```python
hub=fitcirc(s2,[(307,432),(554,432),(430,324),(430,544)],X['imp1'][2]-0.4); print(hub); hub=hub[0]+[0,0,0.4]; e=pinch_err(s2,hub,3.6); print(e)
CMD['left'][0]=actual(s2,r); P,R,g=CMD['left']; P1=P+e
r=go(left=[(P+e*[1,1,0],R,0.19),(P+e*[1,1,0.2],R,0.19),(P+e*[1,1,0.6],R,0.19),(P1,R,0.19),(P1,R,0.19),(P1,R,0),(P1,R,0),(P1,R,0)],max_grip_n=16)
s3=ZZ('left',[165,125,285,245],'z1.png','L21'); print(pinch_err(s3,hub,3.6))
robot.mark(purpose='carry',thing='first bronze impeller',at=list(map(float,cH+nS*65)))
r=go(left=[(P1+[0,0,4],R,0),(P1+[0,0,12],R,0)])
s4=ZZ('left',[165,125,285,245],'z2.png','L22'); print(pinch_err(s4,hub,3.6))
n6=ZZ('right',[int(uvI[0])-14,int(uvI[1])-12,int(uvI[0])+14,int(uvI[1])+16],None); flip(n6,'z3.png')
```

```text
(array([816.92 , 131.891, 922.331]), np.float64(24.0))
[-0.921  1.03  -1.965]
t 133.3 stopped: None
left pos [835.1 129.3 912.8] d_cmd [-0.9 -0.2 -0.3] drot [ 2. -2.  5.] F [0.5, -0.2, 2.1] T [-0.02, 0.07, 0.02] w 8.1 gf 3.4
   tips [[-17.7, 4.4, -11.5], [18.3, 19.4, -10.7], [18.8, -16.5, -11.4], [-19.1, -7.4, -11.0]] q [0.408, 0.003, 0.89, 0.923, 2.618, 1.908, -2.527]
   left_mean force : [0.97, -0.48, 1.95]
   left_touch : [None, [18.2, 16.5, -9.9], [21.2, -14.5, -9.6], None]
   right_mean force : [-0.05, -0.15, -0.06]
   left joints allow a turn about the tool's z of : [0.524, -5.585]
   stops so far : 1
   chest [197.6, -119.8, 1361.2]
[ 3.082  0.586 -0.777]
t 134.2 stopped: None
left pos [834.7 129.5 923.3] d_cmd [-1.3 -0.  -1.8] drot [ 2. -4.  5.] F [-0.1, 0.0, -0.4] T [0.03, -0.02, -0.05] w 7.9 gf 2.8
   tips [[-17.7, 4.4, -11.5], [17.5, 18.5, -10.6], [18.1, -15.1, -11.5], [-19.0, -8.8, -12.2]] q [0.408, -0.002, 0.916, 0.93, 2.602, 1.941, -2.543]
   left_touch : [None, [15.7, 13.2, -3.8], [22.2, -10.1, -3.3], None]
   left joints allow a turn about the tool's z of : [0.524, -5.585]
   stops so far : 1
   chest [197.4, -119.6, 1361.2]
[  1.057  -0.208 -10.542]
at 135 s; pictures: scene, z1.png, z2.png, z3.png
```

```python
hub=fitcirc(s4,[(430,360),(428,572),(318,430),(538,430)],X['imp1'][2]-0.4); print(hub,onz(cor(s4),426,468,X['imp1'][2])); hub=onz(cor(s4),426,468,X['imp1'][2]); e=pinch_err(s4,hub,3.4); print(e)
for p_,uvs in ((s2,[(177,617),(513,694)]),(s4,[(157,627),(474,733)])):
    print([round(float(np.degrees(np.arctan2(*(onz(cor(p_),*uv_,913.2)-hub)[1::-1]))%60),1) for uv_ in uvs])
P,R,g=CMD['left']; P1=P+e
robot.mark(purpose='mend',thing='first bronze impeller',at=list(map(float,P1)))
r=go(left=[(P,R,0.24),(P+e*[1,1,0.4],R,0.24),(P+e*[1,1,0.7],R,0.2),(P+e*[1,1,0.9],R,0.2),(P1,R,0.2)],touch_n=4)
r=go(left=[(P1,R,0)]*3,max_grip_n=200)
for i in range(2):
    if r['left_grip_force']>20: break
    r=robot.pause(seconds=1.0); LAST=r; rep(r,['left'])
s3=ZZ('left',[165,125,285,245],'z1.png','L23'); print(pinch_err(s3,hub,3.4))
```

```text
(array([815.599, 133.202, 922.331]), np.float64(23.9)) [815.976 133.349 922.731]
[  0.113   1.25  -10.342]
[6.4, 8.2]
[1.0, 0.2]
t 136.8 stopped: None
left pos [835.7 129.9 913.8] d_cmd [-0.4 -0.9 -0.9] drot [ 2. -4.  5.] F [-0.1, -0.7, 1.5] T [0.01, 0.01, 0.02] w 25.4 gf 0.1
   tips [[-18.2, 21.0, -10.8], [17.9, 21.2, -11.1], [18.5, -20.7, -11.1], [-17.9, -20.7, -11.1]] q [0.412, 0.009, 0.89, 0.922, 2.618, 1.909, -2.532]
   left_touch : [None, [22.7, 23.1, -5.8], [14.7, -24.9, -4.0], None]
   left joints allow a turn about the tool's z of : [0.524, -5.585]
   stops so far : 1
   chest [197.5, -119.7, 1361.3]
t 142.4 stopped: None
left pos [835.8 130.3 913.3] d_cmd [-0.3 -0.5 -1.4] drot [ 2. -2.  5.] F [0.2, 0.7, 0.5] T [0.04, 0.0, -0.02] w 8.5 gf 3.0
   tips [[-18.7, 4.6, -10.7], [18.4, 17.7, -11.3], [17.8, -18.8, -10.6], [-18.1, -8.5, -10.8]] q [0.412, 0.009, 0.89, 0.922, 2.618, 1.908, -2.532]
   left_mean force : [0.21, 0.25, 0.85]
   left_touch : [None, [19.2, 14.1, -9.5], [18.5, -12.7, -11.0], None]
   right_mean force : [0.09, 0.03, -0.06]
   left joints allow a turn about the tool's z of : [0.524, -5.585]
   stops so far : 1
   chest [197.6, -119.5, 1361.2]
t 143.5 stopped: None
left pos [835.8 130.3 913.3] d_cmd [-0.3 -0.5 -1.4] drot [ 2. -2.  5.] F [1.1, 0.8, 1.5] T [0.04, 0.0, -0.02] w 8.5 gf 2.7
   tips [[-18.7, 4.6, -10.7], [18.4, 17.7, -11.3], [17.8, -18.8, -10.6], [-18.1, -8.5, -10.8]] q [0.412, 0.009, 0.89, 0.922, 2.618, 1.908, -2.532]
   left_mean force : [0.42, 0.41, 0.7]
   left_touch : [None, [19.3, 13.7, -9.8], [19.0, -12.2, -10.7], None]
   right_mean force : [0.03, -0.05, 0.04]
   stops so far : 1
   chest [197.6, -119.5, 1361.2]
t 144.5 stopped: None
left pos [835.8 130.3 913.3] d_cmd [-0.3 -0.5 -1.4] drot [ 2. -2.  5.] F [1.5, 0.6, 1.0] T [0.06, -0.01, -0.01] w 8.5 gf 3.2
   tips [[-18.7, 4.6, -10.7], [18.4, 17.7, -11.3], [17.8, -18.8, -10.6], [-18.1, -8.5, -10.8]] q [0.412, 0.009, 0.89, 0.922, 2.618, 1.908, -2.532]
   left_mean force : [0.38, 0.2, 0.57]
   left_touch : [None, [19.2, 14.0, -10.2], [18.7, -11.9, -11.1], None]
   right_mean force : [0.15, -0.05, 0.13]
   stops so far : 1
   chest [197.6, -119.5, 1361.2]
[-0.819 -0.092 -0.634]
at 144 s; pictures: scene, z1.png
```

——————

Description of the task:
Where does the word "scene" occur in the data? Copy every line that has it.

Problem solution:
at 135 s; pictures: scene, z1.png, z2.png, z3.png
at 144 s; pictures: scene, z1.png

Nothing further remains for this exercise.